With the hashed radix tree representation, key lookups are modified as follows. Instead of following the child link of the current node to traverse down the tree, the lookup procedure now finds the longest prefix of the lookup key using the hash table with binary search, i.e., the lookup begins by probing the hash table with the full key, and if the probing fails, it probes the hash table with the first half of the key, and so on. The probing process continues until the longest prefix is found, after which either a leaf node is reached, or one of the two situations discussed above occurs. In the latter case, the leaf node can be located using the leaf node range indicators of the hash table entry.
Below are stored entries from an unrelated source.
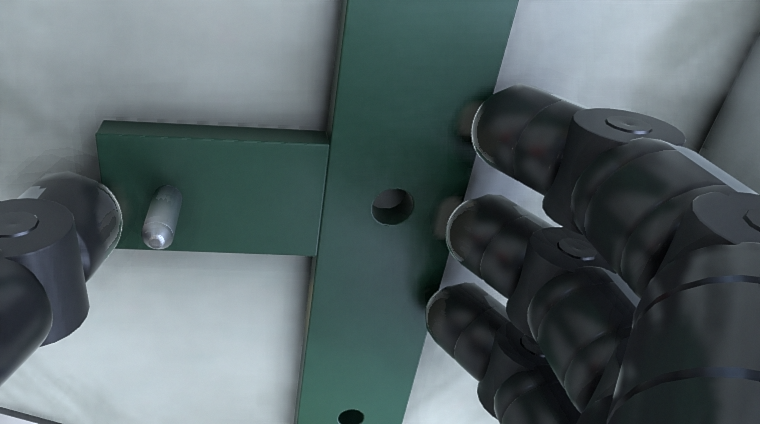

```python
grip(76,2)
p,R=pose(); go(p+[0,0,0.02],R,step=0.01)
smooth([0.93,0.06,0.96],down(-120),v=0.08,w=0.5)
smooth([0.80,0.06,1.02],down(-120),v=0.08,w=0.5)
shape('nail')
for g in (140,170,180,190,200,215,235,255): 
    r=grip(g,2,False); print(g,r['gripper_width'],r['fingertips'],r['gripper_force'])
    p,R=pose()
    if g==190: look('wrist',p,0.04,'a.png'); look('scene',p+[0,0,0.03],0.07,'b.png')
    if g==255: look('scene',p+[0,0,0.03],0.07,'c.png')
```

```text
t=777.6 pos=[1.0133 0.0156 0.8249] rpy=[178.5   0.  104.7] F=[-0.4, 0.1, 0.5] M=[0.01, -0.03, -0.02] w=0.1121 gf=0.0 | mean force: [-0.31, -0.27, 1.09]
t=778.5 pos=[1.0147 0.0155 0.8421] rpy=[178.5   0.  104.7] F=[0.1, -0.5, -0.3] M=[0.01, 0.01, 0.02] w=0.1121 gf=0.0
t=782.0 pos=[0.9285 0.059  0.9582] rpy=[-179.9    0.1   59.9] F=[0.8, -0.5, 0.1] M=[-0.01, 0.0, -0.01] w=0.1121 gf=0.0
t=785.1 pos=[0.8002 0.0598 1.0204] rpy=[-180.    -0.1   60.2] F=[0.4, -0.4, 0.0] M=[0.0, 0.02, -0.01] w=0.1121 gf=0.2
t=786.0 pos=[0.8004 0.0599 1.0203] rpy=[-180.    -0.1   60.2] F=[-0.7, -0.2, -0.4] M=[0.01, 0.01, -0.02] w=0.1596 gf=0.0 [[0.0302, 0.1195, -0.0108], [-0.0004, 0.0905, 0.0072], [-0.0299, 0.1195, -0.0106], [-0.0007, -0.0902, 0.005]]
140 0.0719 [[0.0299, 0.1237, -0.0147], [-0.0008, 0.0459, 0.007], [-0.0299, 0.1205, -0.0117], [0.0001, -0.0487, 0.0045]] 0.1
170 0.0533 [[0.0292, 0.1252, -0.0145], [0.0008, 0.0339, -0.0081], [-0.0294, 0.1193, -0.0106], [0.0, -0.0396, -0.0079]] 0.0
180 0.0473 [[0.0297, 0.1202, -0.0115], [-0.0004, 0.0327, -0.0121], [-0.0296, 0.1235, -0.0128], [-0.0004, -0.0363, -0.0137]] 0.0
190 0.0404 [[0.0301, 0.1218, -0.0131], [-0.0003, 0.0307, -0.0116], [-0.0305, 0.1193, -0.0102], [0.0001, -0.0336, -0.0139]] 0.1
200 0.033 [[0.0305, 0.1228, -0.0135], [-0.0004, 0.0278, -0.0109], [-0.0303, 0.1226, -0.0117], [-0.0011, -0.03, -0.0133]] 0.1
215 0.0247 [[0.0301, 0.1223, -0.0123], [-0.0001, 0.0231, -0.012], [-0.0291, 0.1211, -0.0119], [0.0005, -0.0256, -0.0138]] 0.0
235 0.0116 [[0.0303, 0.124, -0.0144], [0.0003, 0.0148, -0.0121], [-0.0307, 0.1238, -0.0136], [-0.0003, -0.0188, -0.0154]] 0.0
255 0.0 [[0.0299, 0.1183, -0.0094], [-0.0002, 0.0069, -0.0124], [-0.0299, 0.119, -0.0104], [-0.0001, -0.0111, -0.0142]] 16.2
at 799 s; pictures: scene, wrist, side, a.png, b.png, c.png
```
To support concurrent operations on the Wormhole structure, the paper proposes a locking mechanism that works as follows. First, every leaf node is extended with a reader-writer lock. Local modifications to the leaf node such as insertion and deletion are performed on the node after locking it in writer mode, and leaf reads should also lock the node in reader modes, hence supporting multiple concurrent readers or an exclusive writer. Second, to support structural changes, i.e., anchor key insertion and deletion into or from the radix tree, the radix tree also has a global lock that synchronizes structural modifications with lookup operations. Operations on the hash table are synchronized with each other using RCU, i.e., every hash table operation generates a new instance of the hash table with the modifications applied. The old instance is replaced with the new one using atomic compare-and-swap, after which it is reclaimed shortly. To maintain consistency between the hash table and the radix tree, the paper proposes to use version numbers. The hash table is extended with a version number that is incremented by one for every modification operation. The version number is read before the traversal and validated against the most up-to-date value after the leaf node is reached. If the two numbers differ, the operation will be retried as the traversal has potentially used a stale version of the hash table.

A few optimizations can be applied to Wormhole to make it more efficient. First, during hash table lookups, tag comparison can be omitted until the last probe where both the has hand the partial key in the entry are checked. If the check passes, the probe succeeds. Otherwise, the probe should restart and always check the partial key on each probe. Second, to accelerate key lookup in the leaf node, which can potentially be quite costly as keys are variable-sized, the paper proposes to store an extra sorted array of hash values for each key in the leaf node. Key lookups can therefore be reduced to binary searches on the sorted hash value array plus a final key comparison. Additionally, newly inserted keys can simply be appended to the end of the node as long as the hash value array remains sorted. Lastly, if the key does not support an “end mark” symbol which is the minimum possible token that will never be used for regular keys, then Wormhole should refrain from splitting a node if the anchor key for the new node contains the “end mark”. In this scenario, the node will become a “fat node” whose size exceeds the threshold. This case, however, is relatively rare according to the paper and hence will not affect the overall performance.